Geschrieben von KTS   
Erstellt: Sonntag, 28. Oktober 2007

Szenerie: Preise in dem Nahrungsmittelsektor steigen auf dem gesamten Kontinent. Einkaufen wird zusehends komplizierter. Der Vorteil ein Exportagrarstaat zu sein wird zum Nachteil, weil die hohen Preise sich auch auf dem Inlandsmarkt niederschlagen. (Auszug: El País)

Rohstoffe, die ins Ausland verkauft werden erreichen die höchsten Preise seit 30 Jahren - Folge die Einkommen vergrössern sich, aber die Preise reflektieren sich auch auf den lokalen Märkten, da die Exporteure die gleichen Preise auf dem Binnenmarkt erzielen wollen. Ferner schlägt sich die importierte Inflation auf die Waren, die im Ausland gekauft werden nieder.

So kommt es dazu, dass die Einkommen der Familien in der Region wegen des Wirtschaftswachstums und den geringen Arbeitslosenziffern zunehmen und die Zeit der leeren Töpfe vorbei zu sein scheint. Somit steigt die Nachfrage und gleichzeitig auch die Preise.

2007 liegt die Inflation den meisten Ländern wie ein Stein im Magen und fast alle Staaten greifen zu Massnahmen, die den Preissteigerungen entgegenwirken sollen, u.a. Subventionen, Importzollbefreiungen und Zinserhöhungen.

Aber derzeit ist noch keine Aussicht auf eine Besserung in Aussicht. Sechs Länder haben schon die sich selbst gesetzte Inflationsmarke für dieses Jahr überschritten. In einigen Ländern sogar um mehr als das Doppelte. Chile und Venezuela kalkulierten eine Marke von 3,2% respektive 5,5% ein und stehen jetzt bei 6,2% bzw. 10,9%. Chile, das wirtschaftliche Musterland der Region, hat die höchste Inflationsrate seit acht Jahren.

In Argentinien, Venezuela, Paraguay und Bolivien werden sich die Zahlen, laut Analysten, im zweistelligen Bereich bewegen.

Die Nahrungsmittel wie Früchte und Gemüse führen die hohe Preisliste an. In Uruguay stiegen die Preise für Nahrungsmittel und Getränke zeitweise um 28 %. In den lokalen Wirtschaften spielen dann noch kurzfristig spezielle Faktoren eine Rolle, die zur Erhöhung der Preise führten (z.B. Preise für Kleider stiegen in Ecuador wegen dem Beginn der Schulzeit).

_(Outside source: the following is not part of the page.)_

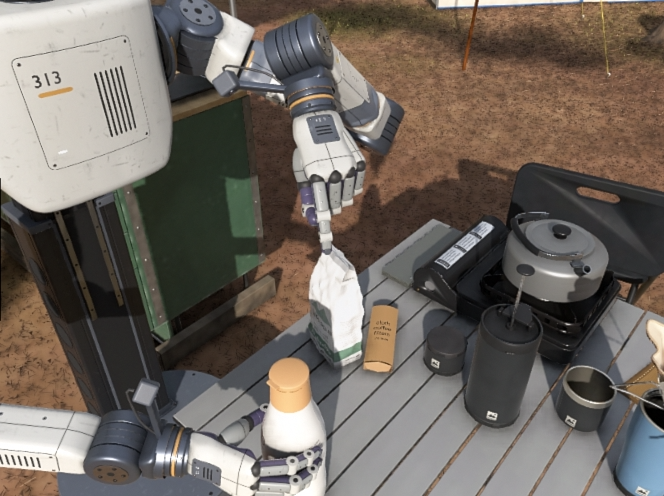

Allein im September dieses Jahres stiegen die Zahlen in Venezuela, Chile und Brasilien um 1,3 %, 1,1 % und 1,17 %. In Kolumbien und Bolivien waren es hingegen nur 0,08 % bzw.0,19 %. Bolivien hat trotzdem seine Vorgaben von 3,7 % auf 5 % angehoben, nachdem man sich bewusst wurde, dass man die gesetzten Marken nicht einhalten konnte.

Uruguay setzt derweil auf konservative Massnahmen und hat einen ganzen Katalog im Kampf gegen die hohen Preise ausgearbeitet, der scheinbar jetzt erste Früchte trägt.

Im vergangenen Monat stand der Preisindex für Konsumgüter bei 0,41 %, etwas weniger als im vergleichbaren Vorjahreszeitraum (0,54 %). Die Preisnachlässe der öffentlichen Tarife bei UTE (Strom), Antel (Kommunikation), Ancap (Raffinerien, Benzin) und die Umsatzsteuerbefreiung für Geflügelfleisch bis Ende des Jahres zeigen erste positive Auswirkungen.

Die Zentralbank setzt weitere Akzente, indem sie die Zinsen auf Sparguthaben von 5 % auf 7 % erhöht, da es Analysten gibt, die der Meinung sind, dass die Inflation stark an die zirkulierende Geldmenge gebunden ist.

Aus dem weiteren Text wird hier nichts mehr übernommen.